朝早く築地の正門でラ・ボンヌ・ヌーベルの佐々木さんと待ち合わせ。

「フランスでシェフが毎朝マルシェに買い付けに行っているのを見ていて、自分も同じことをやろうと思っていました。それならお店はやっぱり築地の近くがいいなと思って。」
まずは魚を見て回る。
大間のマグロだとか、松皮カレイだとか、なんだかすごい魚を物色している。あまり表情に出さず多くの言葉を交わさないけれども、いい魚を選ぼうという真剣な思いが伝わってくる。
とある魚屋さんに行くと太刀魚があった。せっかくだから僕も何か魚が欲しいなと思って購入することにする。あとから聞けば、一番いい太刀魚を選んでもらったようだ。

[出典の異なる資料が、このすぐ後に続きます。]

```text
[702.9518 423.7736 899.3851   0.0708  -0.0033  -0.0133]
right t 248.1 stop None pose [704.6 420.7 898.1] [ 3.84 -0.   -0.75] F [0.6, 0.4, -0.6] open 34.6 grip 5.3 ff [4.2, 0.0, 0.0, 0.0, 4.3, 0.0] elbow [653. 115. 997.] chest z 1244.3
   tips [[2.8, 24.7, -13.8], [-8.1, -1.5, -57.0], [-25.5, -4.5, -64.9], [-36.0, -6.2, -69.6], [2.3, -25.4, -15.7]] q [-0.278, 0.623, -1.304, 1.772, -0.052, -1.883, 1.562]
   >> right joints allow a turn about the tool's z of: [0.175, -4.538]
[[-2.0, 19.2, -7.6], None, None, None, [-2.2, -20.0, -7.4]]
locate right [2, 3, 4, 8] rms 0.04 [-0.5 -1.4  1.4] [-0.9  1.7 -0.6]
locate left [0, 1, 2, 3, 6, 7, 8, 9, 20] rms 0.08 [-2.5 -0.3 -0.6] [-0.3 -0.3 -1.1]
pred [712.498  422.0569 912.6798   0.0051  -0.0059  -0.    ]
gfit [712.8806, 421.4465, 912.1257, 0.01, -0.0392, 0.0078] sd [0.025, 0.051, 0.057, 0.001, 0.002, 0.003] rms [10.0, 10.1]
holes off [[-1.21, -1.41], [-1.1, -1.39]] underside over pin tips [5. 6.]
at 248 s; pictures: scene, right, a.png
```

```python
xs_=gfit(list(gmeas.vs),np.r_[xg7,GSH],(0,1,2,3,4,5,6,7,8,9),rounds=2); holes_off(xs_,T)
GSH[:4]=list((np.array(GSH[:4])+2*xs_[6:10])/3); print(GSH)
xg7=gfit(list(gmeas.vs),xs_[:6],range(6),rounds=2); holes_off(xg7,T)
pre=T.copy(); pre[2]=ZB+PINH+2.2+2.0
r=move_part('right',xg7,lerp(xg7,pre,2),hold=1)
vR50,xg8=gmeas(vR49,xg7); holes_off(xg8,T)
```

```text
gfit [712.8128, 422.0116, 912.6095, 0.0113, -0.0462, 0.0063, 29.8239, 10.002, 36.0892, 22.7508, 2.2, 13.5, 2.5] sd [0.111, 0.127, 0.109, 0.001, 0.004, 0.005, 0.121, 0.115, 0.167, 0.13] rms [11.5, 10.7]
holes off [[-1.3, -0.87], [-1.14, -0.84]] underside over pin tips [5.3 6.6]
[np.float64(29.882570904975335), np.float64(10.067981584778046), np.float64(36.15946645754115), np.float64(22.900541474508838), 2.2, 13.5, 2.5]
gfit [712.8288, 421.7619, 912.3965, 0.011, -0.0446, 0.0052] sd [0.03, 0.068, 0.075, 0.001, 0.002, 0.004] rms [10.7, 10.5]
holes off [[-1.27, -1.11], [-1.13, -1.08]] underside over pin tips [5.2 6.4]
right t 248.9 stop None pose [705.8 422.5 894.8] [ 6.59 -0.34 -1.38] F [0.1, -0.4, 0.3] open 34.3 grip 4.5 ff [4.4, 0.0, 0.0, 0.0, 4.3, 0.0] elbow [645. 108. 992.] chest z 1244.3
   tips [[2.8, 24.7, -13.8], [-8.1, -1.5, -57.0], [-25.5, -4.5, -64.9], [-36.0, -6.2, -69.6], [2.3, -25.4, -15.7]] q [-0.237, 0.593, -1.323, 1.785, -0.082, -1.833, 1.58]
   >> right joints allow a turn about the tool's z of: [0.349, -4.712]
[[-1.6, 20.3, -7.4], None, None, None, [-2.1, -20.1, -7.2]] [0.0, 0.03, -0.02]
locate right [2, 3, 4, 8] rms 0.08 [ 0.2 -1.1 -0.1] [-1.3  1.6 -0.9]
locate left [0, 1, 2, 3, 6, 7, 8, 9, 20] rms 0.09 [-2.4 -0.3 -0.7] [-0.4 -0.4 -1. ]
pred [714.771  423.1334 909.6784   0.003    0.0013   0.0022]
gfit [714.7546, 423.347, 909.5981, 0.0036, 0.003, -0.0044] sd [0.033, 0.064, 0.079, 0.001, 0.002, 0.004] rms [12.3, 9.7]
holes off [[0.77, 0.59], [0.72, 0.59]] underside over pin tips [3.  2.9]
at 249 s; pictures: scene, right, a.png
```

「僕の紹介があったとはいえ、一見さんに対してあの行動が取れるって。どうせ素人だから、という人もいるんでしょうけど。ああいう事が出来る人と、僕はお仕事がしたい。それがプロですよ。喜ばせる仕事。だから彼と仕事してるんですよ。」
喜ばせる仕事、か。
それにしても朝の仕入れは楽しい。新しく働く人も週一くらいは参加してもえらえたらうれしいな、とのこと。自分の魚を買うこともできるだろうし、選ぶ目も養われると思う。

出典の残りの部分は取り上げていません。